Trump has not been charged with any crime or involvement with Epstein's sex trafficking ring. He has denied any wrongdoing in connection with Epstein.

Ex-GOP rep claims Trump admin are 'hoping we forget' about Epstein files release

A former Republican Party representative has suggested the staggered release of Jeffrey Epstein's files is intentional as the administration are "hoping we forget" about the release.

In November last year, the Senate agreed in a near-unanimous vote to pass the Epstein files bill, with the legislation signed off by Donald Trump, despite his initial opposition to the documents' release. Though the federal law states the majority of documents must be ready to publish by December 19, less than 1% of the files have been shared with the public.

Pam Bondi, the US attorney general, wrote that there are "more than two million documents potentially responsive to the Act" and that the administration are still working through the backlog.

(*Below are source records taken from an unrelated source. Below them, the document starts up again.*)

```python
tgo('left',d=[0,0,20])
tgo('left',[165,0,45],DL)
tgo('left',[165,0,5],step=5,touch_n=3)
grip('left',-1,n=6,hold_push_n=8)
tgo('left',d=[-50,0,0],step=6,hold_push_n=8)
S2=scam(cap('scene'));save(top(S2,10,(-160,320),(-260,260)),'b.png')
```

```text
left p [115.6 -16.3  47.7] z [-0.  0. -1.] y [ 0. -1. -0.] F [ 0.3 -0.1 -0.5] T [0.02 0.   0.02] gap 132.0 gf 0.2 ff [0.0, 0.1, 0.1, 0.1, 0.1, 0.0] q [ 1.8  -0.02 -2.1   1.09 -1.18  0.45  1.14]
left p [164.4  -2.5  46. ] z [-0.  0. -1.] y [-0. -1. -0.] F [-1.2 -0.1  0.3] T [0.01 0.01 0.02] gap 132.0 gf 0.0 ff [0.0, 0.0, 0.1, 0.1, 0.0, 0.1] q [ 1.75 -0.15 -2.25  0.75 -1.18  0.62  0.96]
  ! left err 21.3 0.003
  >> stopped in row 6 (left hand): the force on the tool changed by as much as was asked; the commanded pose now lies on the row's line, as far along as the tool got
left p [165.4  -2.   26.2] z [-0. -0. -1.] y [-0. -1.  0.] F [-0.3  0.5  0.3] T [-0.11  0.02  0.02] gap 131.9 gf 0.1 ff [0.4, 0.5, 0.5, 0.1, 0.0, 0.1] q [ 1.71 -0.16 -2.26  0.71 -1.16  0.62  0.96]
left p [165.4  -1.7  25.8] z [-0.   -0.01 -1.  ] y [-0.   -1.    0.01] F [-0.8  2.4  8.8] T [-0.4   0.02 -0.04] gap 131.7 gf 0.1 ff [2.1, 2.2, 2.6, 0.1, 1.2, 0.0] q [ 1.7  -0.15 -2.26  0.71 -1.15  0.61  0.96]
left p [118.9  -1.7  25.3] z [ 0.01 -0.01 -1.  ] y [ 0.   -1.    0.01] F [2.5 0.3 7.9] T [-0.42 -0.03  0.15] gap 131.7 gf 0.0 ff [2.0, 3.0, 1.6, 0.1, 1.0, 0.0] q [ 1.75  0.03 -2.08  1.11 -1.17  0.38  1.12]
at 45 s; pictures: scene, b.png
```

The Department of Justice confirmed last week that only 12,285 documents of 125,575 pages had been officially released, according to The Guardian. Former GOP rep Adam Kinzinger believes this slow trickle of documents is intentional, and that the administration's sudden surge in country takeover plans is a distraction.

In a video uploaded to his YouTube channel, Kinzinger said, "It's easy to forget that the Epstein files still need to be released. They've released thousands of documents but they recently admitted to finding five million more documents."

"Now according to the law, these things should already have been put out. But now it's like they're hoping that we forget about it. Keep in mind that when the Republicans were running the Epstein files, and you see this with the online right, there was this demand that they be released but this was synonymous with the assumption or the accusation that this was all Democrats in the files."

"Now the weird thing is, I've never seen anyone on the left or centre say, 'Yeah, release the Epstein files except for the Democrats.' No, I think they've all said, 'Release them all, release everybody.'"

Kinzinger went on to claim the Department of Justice could be "stalling to protect Donald Trump" who has featured in the already released Epstein files.

"But if you still think the Department of Justice is playing the independent role it was intended to and not just acting as Donald Trump's lawyers, I'm sorry, you haven't been paying attention,' Kinzinger said. "We need to continue, even with all the chaos going on, to demand and call for the Epstein files to be released because the American people deserve to know the truth."